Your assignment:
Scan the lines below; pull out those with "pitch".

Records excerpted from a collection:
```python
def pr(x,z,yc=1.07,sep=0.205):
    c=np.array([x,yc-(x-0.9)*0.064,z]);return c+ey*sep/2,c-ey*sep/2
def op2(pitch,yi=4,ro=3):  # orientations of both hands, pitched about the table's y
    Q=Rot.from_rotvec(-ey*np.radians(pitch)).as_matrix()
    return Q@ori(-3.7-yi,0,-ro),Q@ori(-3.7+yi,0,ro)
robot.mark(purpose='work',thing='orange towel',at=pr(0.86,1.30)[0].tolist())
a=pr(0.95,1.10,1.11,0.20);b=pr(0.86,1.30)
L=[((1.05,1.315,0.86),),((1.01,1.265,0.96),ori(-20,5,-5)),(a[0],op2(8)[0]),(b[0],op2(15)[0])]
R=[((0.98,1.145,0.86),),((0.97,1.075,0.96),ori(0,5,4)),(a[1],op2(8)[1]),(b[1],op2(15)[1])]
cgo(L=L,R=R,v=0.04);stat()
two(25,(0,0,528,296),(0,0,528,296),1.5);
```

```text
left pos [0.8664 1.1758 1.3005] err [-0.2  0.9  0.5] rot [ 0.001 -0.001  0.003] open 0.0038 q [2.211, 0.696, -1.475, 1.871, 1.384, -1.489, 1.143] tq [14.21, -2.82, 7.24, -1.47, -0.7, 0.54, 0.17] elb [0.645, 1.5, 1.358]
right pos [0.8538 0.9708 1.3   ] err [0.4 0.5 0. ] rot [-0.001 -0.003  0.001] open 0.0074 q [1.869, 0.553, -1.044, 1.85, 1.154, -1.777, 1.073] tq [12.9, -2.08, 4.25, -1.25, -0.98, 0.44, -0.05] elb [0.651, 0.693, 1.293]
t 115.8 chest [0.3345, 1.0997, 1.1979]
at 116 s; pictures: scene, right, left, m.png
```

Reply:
def op2(pitch,yi=4,ro=3):  # orientations of both hands, pitched about the table's y
    Q=Rot.from_rotvec(-ey*np.radians(pitch)).as_matrix()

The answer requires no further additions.